What’s top of mind with the port’s stakeholders today? “They’re asking about the labor situation. They want some clarity on that and what to expect,” Bozza says, pointing out that while the port isn’t at the negotiating table, it is hoping for a quick resolution. The current contract expires Sept. 30.

 WE’VE GOTTEN A LOT SMARTER”

On the U.S. West Coast, Port of Los Angeles Executive Director Gene Seroka says the port is running at about 75% of capacity and is well prepared to handle any surge in cargoes should East Coast labor matters cause diversion, and as congestion issues in Asia continue to diminish. 
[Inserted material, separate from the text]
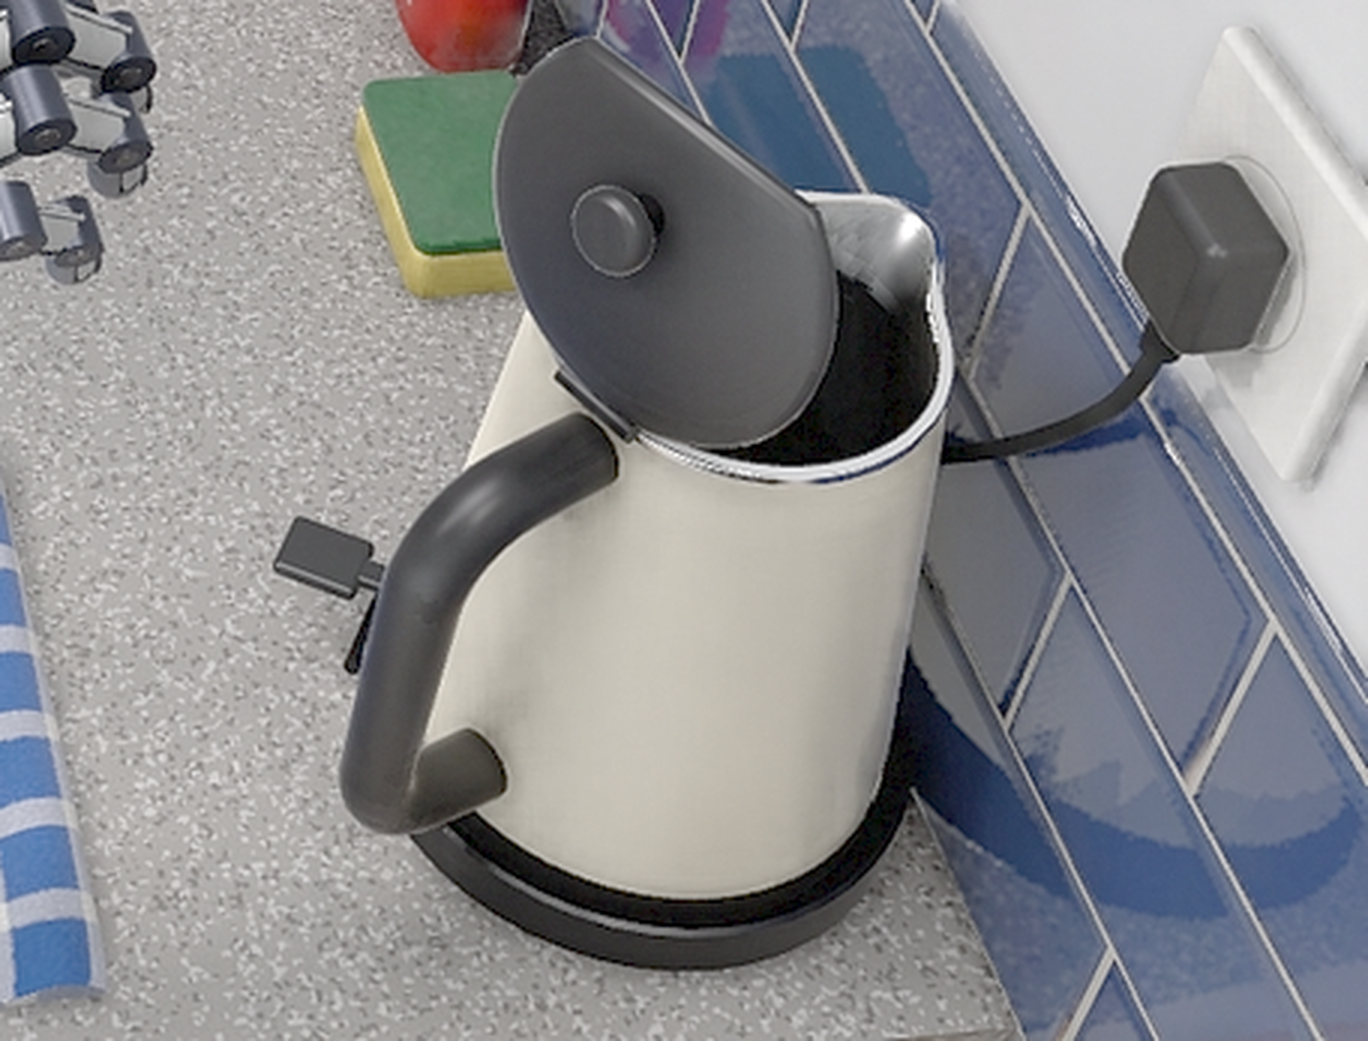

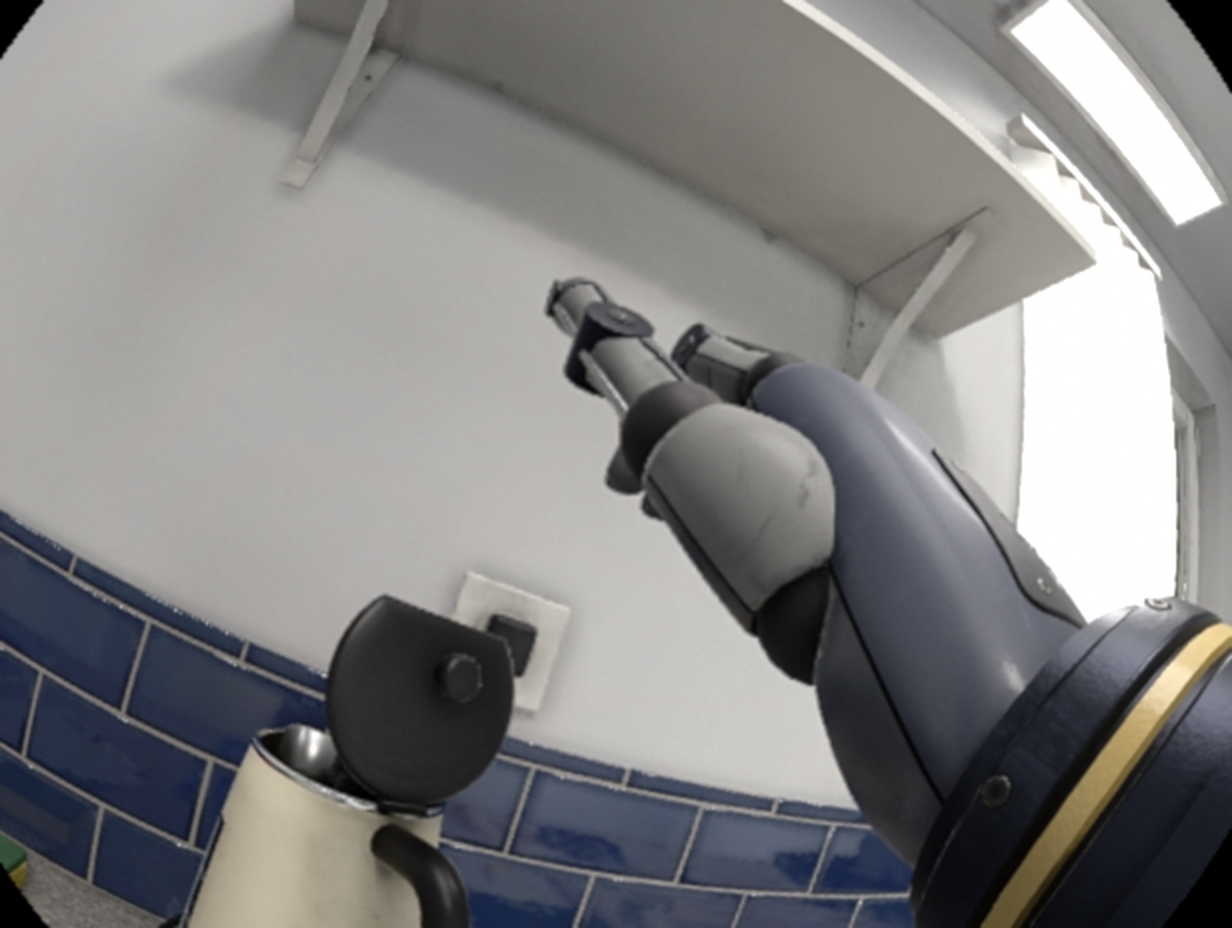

Pointing to lessons learned during the pandemic, Seroka says, “We’ve all gotten a lot smarter,” citing growing use of LA’s Port Optimizer tech platform as one example. Launched in 2017, Port Optimizer is a free real-time data portal that offers stakeholders visibility of cargo up to 40 days out, which helps with planning.

He expects a bump in port volumes as summer moves into fall and says he “feels good” about the port’s current performance metrics. Ships are being worked quickly and efficiently, and “rail dwell is just a bit over three days, which is better than before Covid,” he adds.

And while the Mideast conflict hasn’t significantly impacted the Port of Los Angeles, Seroka says shippers are telling him the conflict is causing them to modify their ordering and supply chain timelines given that routings out of Asia have 10 to 14 days more transit time. “A voyage that starts in North Asia [previously] had a 75-day trip. Today, that’s pushing more than 90 days.” Those longer transit strings mean ships burn about a million dollars more in fuel per vessel voyage, he notes. 

“New build capacity coming out of shipyards was thought to be a concern,” Seroka adds. “It has worked out to be just the opposite because so many of the new-build ships were put into service on these longer strings.”

Overall, shippers are telling him the new routings have led to an uneven cadence of arrivals, “so there is more ship bunching because of schedule irregularities,” he notes.

What keeps port operators up at night?

“Nothing really keeps me up; I tend to be rather centered,” says Mario Cordero, chief executive officer of the Port of Long Beach. “If I had to pick something, it would be the whole question of uncertainty, how we address and respond to unexpected supply chain disruptions,” he says, adding that the Covid experience provided many valuable lessons. 

“Shippers want certainty. Time is money. From a port perspective, we want to provide fluid cargo movement, consistency, and velocity—not volatility,” Cordero emphasizes. “That’s our focus, and we want to make sure that every day, we are checking the boxes and doing the work in those areas that need attention to ensure reliable scheduling, movement, and cargo availability.”